PIDO LA PALABRA
La incertidumbre es un sentimiento que a todos nos invade, a muchos paraliza, aunque a otros, los menos, los impulsa y motiva. En menor o mayor grado, pero la mayoría de los países en desarrollo vivimos invadidos por el temor al día siguiente; hoy nada es seguro, la estabilidad económica se tambalea ante la amenaza constante de una potencia que, con sus decisiones unilaterales, pone en jaque el destino de naciones enteras.
Las relaciones internacionales deben basarse en el respeto mutuo, en acuerdos justos que permitan el crecimiento de todos los actores, pero la realidad nos demuestra otra cosa. La imposición de aranceles y sanciones se ha convertido en un arma de dominación, en una herramienta utilizada por los países más ricos para someter a los más vulnerables. Hoy, el mensaje es claro: o te alineas a mis intereses o pagarás las consecuencias.
Gobiernos que intentan construir un futuro para sus pueblos se ven obligados a ceder ante la presión de quienes manejan los hilos del comercio global. Son amenazas disfrazadas de diplomacia, castigos económicos encubiertos bajo el manto de la legalidad internacional. Pero, en esencia, es lo de siempre: el poderoso imponiendo su voluntad al débil, como si la independencia de los países fuera solo un concepto vacío.

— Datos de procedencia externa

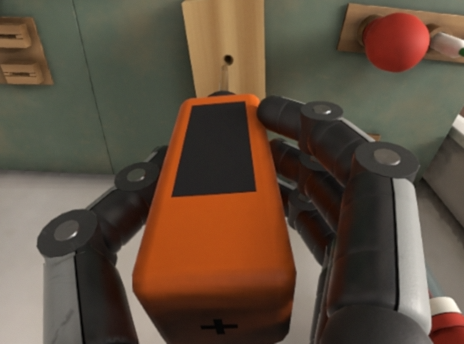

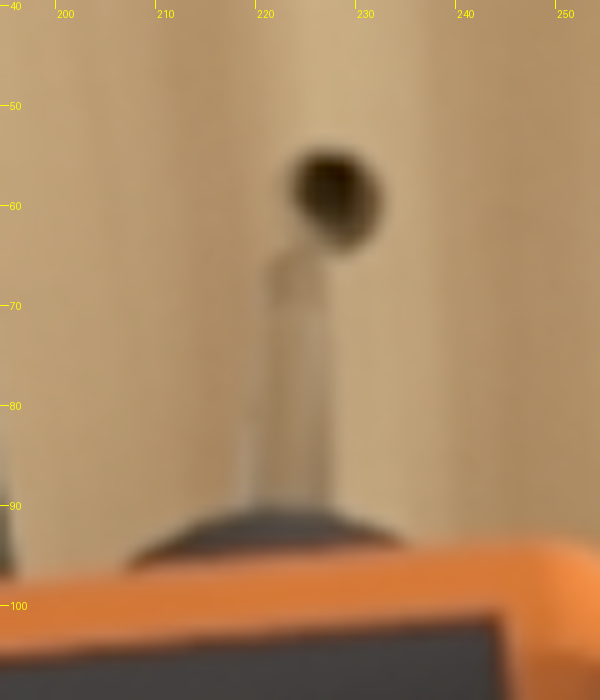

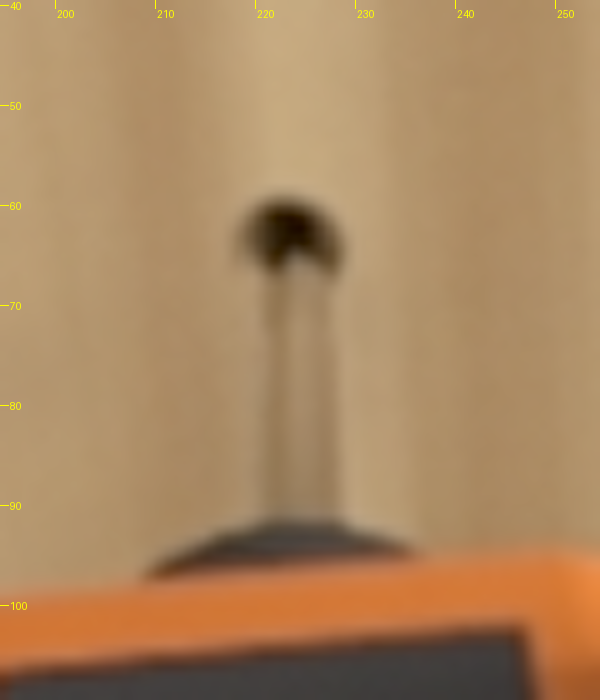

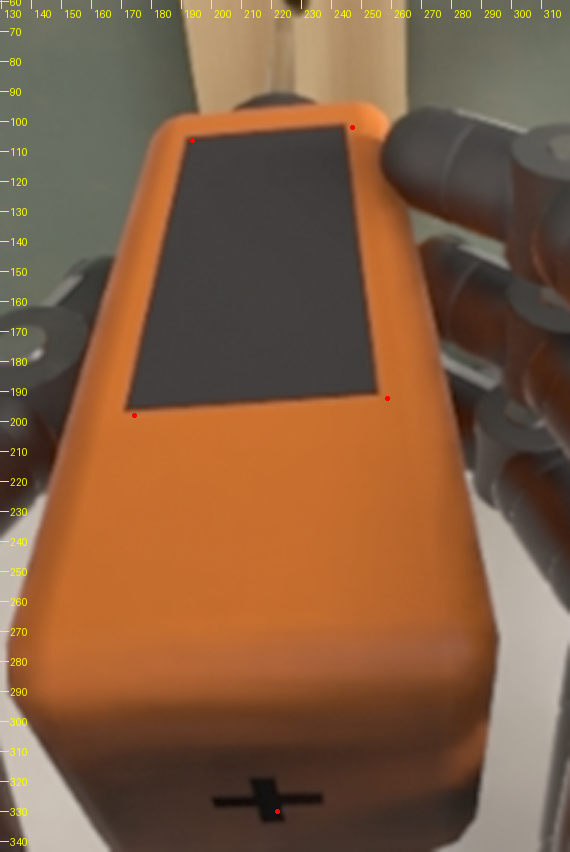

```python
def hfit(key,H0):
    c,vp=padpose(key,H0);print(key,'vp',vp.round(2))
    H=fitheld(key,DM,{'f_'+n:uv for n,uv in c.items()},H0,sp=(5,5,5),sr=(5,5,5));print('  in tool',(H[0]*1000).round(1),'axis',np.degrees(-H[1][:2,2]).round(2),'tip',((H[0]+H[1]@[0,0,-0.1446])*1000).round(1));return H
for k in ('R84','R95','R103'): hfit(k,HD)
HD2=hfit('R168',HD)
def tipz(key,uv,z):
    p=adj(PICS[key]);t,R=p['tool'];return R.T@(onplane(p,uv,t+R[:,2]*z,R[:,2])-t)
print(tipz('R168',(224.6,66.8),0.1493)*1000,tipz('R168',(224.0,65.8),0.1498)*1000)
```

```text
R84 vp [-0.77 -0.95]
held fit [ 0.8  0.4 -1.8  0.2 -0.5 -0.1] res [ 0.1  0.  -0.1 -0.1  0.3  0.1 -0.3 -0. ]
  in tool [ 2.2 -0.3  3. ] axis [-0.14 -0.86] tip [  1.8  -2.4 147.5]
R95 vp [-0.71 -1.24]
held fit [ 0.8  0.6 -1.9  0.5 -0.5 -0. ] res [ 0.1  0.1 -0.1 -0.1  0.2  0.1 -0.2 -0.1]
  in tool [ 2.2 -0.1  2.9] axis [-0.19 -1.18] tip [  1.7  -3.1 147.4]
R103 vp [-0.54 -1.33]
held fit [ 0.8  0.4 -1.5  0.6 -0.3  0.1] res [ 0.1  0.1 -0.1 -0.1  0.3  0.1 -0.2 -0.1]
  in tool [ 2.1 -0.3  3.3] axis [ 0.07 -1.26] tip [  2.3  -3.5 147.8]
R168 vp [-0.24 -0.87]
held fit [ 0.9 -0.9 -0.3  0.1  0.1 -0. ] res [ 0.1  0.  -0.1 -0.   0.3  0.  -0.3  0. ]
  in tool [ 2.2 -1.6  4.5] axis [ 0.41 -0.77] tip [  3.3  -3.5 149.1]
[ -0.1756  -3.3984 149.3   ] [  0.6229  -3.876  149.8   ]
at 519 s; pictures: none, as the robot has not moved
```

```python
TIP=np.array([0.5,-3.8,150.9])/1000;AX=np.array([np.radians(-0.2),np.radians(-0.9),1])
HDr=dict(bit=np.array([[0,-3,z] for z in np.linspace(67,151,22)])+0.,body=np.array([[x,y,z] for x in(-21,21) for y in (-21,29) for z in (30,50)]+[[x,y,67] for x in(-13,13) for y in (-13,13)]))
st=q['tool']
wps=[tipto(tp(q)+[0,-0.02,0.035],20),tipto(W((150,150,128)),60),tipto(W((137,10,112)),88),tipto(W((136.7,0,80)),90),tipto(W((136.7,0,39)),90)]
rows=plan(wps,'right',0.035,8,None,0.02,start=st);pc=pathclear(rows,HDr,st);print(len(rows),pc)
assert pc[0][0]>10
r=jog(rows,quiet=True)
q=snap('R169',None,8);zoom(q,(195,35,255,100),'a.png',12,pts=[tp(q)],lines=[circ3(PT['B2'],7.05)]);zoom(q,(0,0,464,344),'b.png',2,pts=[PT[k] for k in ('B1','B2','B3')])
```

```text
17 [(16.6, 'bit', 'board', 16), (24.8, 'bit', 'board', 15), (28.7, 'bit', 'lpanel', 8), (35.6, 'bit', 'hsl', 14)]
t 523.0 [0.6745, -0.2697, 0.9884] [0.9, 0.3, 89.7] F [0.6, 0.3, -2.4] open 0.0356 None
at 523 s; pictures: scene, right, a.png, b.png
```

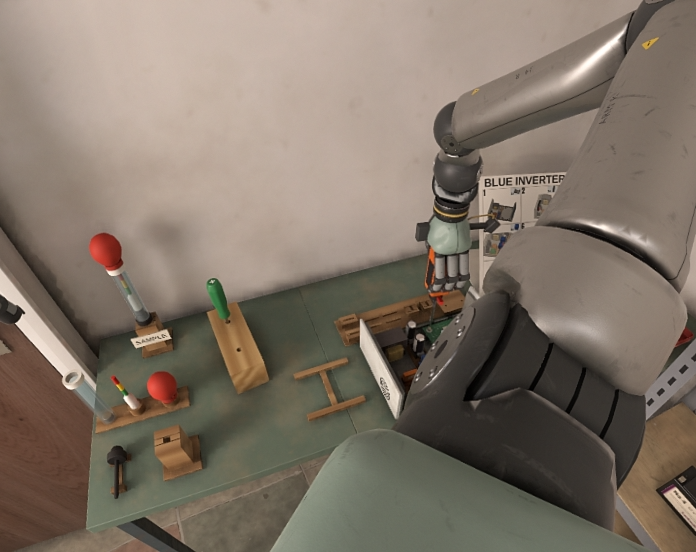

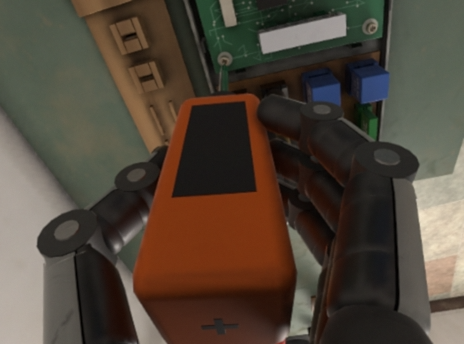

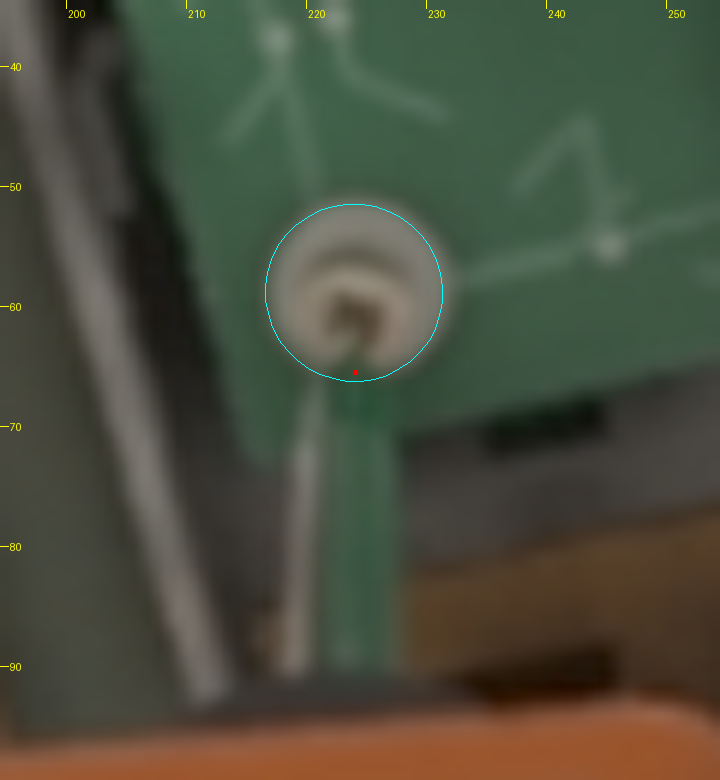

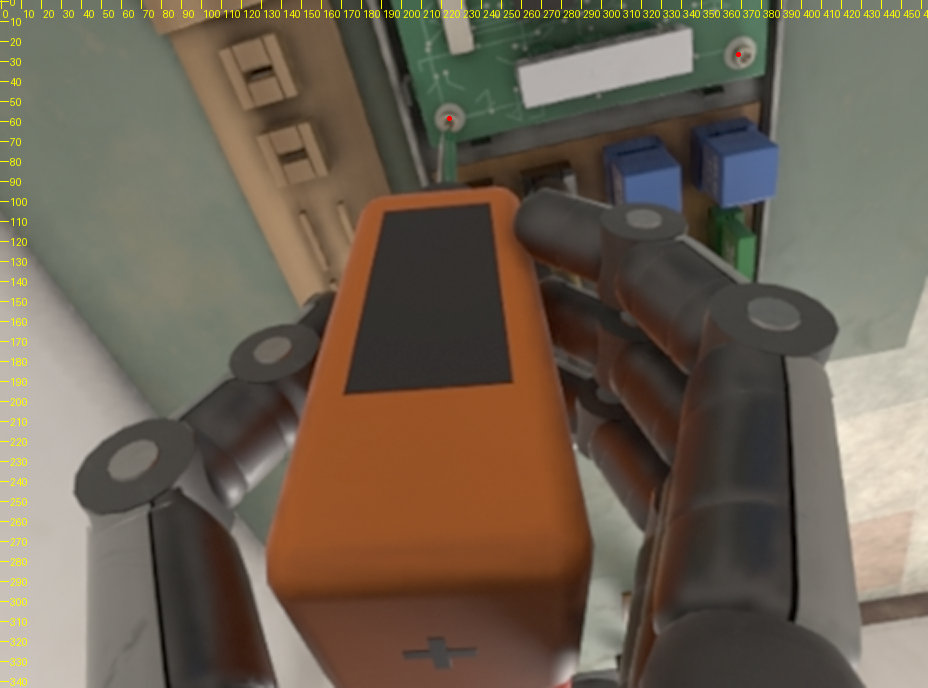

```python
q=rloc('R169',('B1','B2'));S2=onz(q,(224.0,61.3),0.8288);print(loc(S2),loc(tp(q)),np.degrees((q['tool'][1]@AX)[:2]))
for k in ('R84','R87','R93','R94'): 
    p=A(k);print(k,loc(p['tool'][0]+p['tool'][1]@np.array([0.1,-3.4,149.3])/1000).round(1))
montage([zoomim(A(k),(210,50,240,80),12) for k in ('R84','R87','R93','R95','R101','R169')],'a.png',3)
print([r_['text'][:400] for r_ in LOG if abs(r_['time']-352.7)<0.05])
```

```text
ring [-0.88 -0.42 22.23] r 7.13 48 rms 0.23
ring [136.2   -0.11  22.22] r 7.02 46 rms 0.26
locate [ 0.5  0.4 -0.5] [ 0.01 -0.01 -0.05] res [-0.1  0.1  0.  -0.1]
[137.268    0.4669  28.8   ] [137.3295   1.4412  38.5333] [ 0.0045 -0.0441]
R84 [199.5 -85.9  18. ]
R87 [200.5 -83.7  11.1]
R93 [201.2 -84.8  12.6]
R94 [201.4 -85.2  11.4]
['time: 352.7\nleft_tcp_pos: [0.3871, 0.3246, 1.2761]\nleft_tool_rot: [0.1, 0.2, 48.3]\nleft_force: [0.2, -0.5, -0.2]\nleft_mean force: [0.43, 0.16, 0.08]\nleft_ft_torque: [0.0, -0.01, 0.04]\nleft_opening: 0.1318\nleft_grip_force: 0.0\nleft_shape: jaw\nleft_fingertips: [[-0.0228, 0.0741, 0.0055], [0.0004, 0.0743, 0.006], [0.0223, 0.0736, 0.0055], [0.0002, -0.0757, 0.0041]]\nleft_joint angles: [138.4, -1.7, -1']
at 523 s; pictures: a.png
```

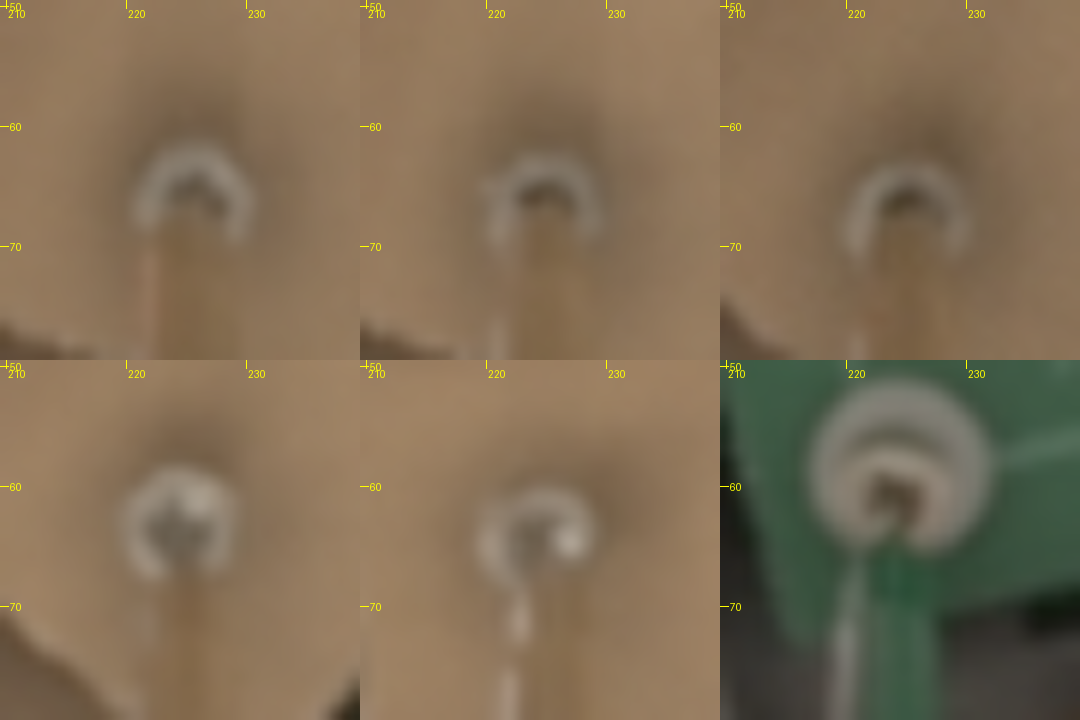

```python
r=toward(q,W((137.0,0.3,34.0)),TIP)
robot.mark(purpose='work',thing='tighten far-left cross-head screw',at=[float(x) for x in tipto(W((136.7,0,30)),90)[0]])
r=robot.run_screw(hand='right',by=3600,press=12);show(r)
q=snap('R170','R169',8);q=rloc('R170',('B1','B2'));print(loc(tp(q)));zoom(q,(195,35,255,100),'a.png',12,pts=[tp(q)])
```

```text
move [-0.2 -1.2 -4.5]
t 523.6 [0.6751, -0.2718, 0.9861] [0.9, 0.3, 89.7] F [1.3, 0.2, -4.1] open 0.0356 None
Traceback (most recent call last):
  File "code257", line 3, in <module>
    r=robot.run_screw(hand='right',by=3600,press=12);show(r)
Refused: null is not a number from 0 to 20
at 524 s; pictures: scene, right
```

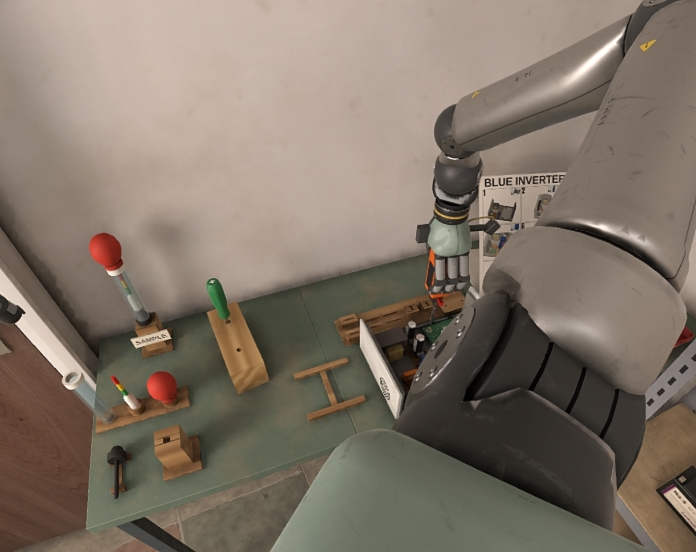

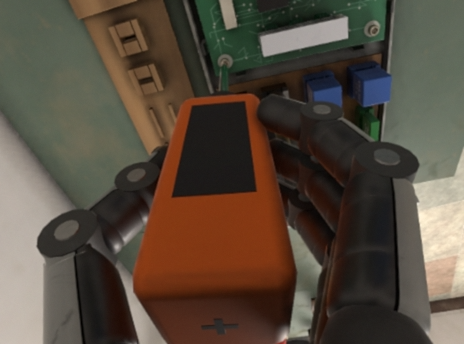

Hiere en serio sentir la angustia de los que más sufren estas medidas, de los trabajadores que ven sus empleos desaparecer porque una potencia lo decidió unilateralmente. Son familias enteras que ven truncadas sus oportunidades, los jóvenes que crecen con el miedo de que en su país nunca tendrán la posibilidad de desarrollarse por completo y ahora se encuentran una barrera de egoismo frente a ellos.
Los poderosos lo saben, conocen bien los efectos de sus decisiones, juegan con las economías como si fueran piezas de ajedrez, calculando cada movimiento para obtener más control, más riqueza, más influencia. Para ellos, es solo estrategia, para nosotros, es el futuro el que está en juego.
Pero agachar la cabeza no es opción. No podemos resignarnos a que el destino de nuestras naciones sea decidido en salas de juntas de países lejanos. No podemos aceptar que el crecimiento de nuestras economías dependa del capricho de quienes han hecho del chantaje una política de Estado. No podemos permitir que el miedo nos paralice y nos haga claudicar ante las amenazas.
El mundo ha cambiado, y los países en desarrollo también han aprendido a resistir. La unidad entre naciones vulnerables puede convertirse en la mejor defensa contra la imposición de medidas injustas. Apostar por la diversificación de mercados, fortalecer el comercio regional y buscar aliados que compartan los mismos valores es fundamental para evitar la dependencia absoluta de una sola economía.
Las amenazas arancelarias buscan dividirnos, generar caos y desesperanza. Pero la historia nos ha enseñado que los pueblos que se erigen con dignidad y determinación son los que terminan marcando el rumbo de su propio destino. No se trata de un desafío solo económico, sino de un asunto de soberanía, de dignidad nacional y de justicia global.
Por ello debemos dejar nuestros miedos y diferencias políticas para otra ocasión. Hoy, México nos necesitan unidos, con una visión clara de futuro, con una convicción firme de que el desarrollo no debe ser un privilegio de unos pocos, sino un derecho de todos.
Las palabras se las lleva el viento, pero mi pensamiento escrito está.